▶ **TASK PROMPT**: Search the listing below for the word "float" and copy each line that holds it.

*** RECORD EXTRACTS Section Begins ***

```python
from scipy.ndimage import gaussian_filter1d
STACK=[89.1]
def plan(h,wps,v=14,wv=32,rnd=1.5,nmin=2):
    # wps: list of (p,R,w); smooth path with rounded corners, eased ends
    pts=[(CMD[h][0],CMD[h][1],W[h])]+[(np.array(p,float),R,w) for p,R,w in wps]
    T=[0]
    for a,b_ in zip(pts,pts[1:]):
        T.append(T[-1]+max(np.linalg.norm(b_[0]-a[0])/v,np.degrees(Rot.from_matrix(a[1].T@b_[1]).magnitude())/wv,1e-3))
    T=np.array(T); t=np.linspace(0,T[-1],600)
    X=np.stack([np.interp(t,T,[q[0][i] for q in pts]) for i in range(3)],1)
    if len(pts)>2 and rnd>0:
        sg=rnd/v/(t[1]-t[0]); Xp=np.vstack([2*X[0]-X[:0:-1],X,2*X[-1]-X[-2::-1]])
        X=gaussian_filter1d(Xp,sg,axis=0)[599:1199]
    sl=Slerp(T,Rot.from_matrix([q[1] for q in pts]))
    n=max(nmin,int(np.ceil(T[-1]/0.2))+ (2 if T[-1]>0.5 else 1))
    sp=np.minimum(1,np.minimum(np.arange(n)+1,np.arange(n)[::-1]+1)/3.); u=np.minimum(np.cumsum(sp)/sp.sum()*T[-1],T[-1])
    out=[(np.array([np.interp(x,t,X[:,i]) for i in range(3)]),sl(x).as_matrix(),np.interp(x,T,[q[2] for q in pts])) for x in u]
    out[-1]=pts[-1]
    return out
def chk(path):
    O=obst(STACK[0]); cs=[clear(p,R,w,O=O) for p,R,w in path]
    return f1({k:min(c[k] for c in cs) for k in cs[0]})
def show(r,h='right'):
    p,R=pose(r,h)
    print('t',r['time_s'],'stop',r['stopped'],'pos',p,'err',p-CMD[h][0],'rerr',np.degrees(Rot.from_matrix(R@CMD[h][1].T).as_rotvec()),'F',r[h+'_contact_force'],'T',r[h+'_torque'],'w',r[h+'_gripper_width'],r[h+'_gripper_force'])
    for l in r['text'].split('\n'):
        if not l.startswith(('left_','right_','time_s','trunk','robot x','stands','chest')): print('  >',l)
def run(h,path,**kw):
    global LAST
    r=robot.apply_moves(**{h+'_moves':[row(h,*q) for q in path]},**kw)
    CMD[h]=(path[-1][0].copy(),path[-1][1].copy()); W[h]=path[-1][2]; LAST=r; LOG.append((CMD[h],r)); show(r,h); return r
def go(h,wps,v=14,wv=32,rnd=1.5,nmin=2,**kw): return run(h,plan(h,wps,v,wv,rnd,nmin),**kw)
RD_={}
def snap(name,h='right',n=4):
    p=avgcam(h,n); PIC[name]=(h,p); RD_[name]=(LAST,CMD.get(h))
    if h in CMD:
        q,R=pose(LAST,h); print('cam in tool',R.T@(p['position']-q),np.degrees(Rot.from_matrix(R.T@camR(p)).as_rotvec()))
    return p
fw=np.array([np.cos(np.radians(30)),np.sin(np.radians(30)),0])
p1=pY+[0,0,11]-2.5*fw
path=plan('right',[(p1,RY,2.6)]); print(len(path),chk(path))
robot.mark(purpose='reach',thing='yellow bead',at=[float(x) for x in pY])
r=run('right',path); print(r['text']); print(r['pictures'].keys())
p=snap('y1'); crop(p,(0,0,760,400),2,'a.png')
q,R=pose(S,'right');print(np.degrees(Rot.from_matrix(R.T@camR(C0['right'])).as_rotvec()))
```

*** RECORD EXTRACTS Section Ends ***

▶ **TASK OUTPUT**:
    pts=[(CMD[h][0],CMD[h][1],W[h])]+[(np.array(p,float),R,w) for p,R,w in wps]
robot.mark(purpose='reach',thing='yellow bead',at=[float(x) for x in pY])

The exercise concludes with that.